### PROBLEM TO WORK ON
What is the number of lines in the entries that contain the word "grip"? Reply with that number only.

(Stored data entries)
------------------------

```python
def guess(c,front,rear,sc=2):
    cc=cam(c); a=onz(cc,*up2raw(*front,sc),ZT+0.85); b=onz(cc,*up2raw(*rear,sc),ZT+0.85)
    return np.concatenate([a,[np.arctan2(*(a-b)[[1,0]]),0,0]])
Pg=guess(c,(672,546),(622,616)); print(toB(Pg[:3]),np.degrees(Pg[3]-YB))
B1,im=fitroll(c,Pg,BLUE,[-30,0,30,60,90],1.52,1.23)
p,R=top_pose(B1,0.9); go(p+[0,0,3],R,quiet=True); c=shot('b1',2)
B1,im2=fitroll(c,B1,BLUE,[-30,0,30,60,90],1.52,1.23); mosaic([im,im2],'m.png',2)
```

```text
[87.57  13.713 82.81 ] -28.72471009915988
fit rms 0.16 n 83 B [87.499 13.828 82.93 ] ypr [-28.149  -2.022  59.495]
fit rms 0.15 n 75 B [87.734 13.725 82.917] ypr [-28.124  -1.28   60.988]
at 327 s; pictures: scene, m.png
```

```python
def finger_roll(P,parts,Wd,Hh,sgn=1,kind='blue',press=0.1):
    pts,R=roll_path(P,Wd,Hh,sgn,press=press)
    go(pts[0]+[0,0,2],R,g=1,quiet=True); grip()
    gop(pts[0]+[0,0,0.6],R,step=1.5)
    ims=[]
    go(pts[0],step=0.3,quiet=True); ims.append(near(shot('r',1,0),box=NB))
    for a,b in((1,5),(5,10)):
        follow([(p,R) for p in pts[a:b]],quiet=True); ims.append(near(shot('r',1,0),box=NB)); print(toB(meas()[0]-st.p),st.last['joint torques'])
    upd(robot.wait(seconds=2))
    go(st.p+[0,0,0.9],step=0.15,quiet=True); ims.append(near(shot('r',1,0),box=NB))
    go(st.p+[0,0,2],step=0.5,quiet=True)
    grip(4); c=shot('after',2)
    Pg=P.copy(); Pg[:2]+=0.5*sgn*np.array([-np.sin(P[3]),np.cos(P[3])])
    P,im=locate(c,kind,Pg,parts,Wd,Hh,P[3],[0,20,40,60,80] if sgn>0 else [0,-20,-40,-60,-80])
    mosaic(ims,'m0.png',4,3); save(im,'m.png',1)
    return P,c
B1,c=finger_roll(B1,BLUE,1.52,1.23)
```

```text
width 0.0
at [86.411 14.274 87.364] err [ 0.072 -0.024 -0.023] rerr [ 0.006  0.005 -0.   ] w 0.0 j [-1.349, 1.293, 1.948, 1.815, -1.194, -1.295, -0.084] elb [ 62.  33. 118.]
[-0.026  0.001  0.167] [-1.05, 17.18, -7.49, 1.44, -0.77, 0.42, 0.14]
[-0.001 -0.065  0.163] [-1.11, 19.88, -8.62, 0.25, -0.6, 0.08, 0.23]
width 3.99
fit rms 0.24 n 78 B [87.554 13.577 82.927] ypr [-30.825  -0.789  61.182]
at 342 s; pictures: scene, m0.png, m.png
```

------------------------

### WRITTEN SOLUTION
2